She shakes her head. "Not much, like I said. Apparently she was pretty headstrong. Father ... Gerard ... Hell, I'm still going to call him 'father,' dammit ... told me she wanted to be a Ranger like her older brother Julian, but Corwin and Oberon wouldn't hear of it. She was eventually banished under 'heavy displeasure.' Father said she went back to the Isles. She died there, giving birth to me."

Lucas glances at Solange, and then draws for several minutes in silence.

Her expression isn't unduly agitated. Apparently she's comes to terms with the situation. She says nothing during Lucas's silence.

Eventually he says, "Death is not inevitable, you know. For Amberite mothers. Maman, for example. Llewella. Fiona's brood. Deirdre.

"For human mothers, the incidence may be ... more unfortunate."

Again a long silence and the drawing seems to intensify under his hands.

Solange spends the time musing what effect an agitated trump artist would have on the trump being created, if any.

"Solace ... bore two children in rapid succession. That was ... careless."

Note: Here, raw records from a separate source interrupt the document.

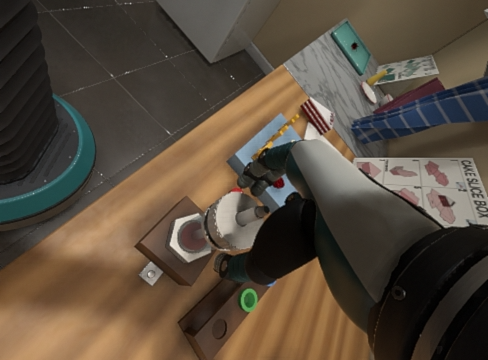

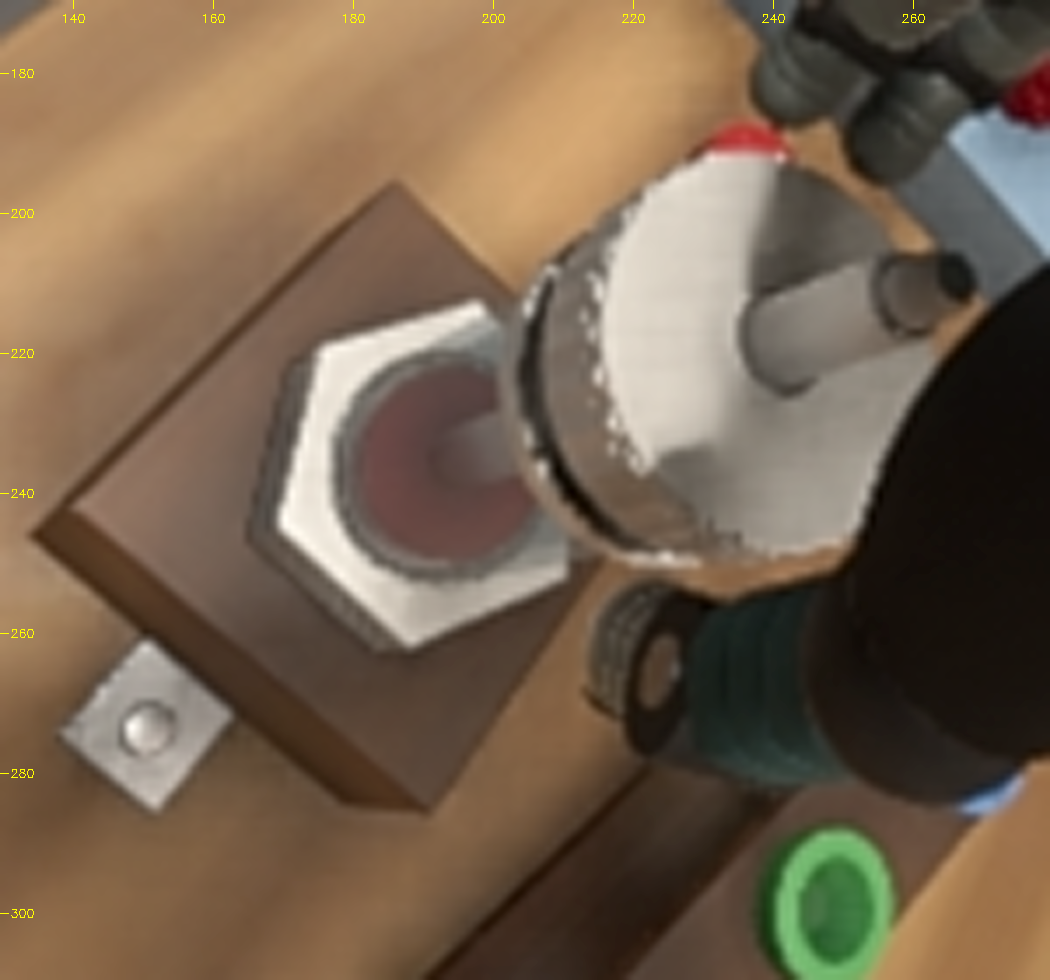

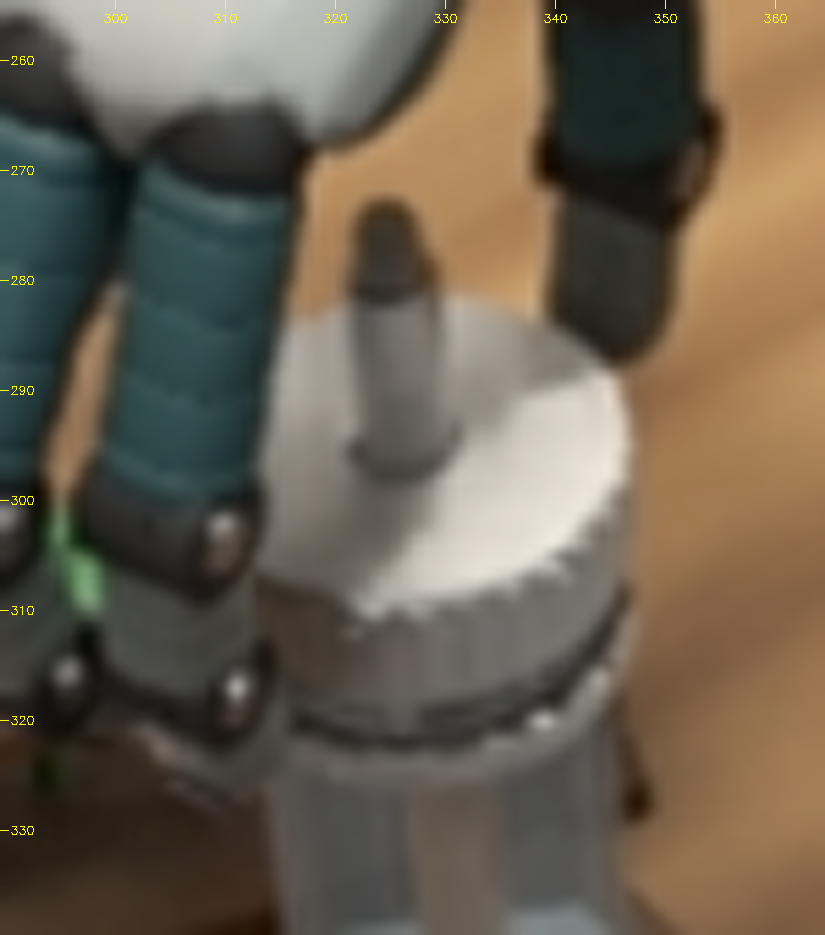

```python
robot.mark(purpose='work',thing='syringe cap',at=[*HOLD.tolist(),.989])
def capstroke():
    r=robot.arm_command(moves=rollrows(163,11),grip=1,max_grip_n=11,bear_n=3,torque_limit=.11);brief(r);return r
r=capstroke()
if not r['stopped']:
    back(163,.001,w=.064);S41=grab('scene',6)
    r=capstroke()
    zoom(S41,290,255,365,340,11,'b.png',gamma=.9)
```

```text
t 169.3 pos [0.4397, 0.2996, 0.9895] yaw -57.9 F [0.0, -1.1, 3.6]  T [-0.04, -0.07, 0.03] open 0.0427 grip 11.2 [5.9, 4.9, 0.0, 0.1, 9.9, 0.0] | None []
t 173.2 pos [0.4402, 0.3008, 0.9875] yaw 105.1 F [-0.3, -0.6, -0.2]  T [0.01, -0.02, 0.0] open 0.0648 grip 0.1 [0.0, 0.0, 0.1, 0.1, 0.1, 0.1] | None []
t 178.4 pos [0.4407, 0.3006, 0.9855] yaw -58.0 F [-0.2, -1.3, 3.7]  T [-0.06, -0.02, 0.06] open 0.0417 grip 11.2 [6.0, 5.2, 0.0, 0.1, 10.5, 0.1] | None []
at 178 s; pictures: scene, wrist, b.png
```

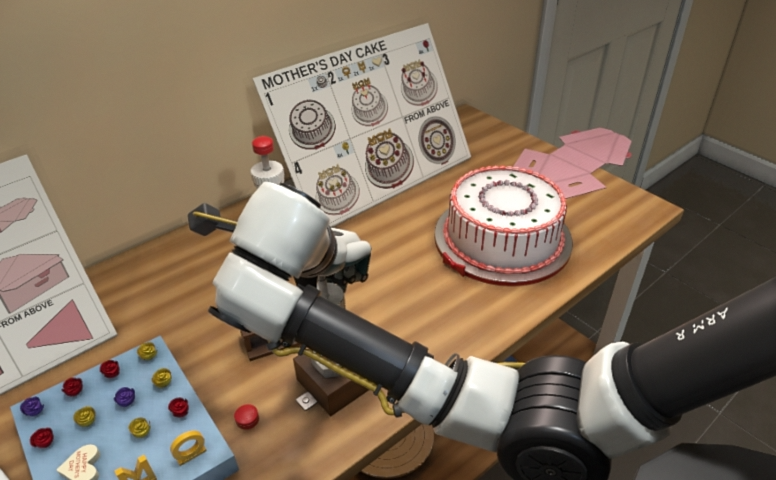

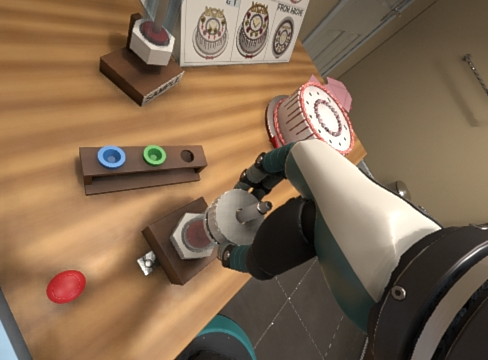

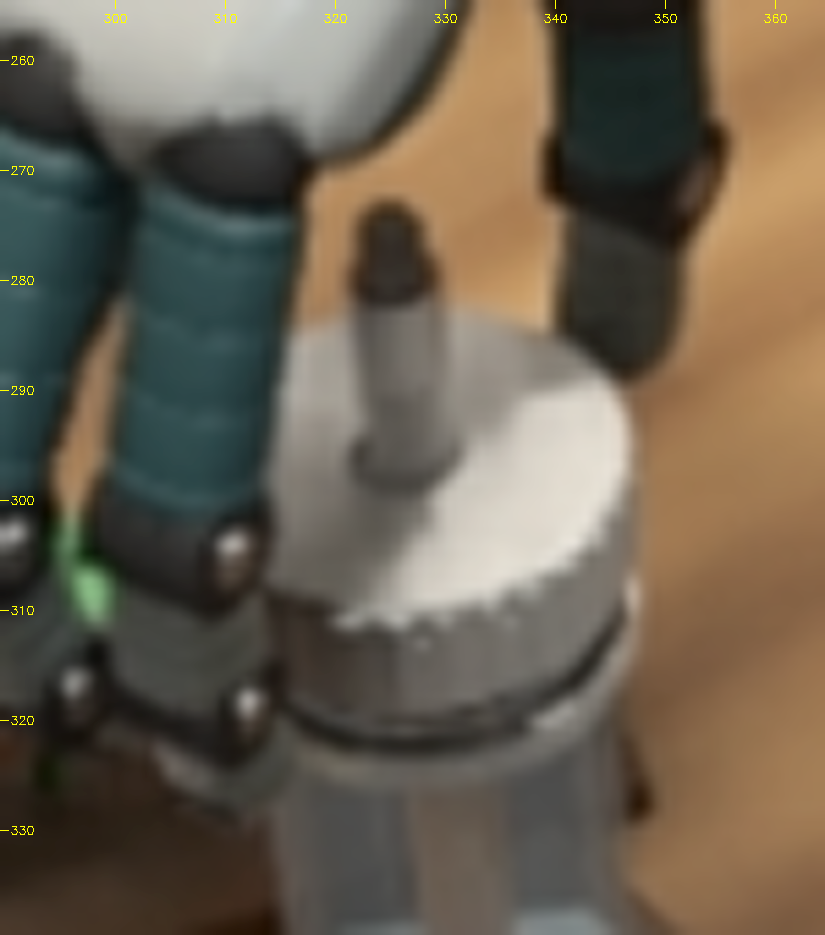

She studies Lucas for a moment, wondering about the relationship he has with Solace. He professes to love her and yet he goes off and commits adultery. On a regular basis. And yet ... and yet the odd, tender statement on occasion escapes his mouth ... or he commits a loving gesture to Solace or their children. She doesn't understand.

"On the other hand," Solange offers, "can you imagine your life without Phillipe?"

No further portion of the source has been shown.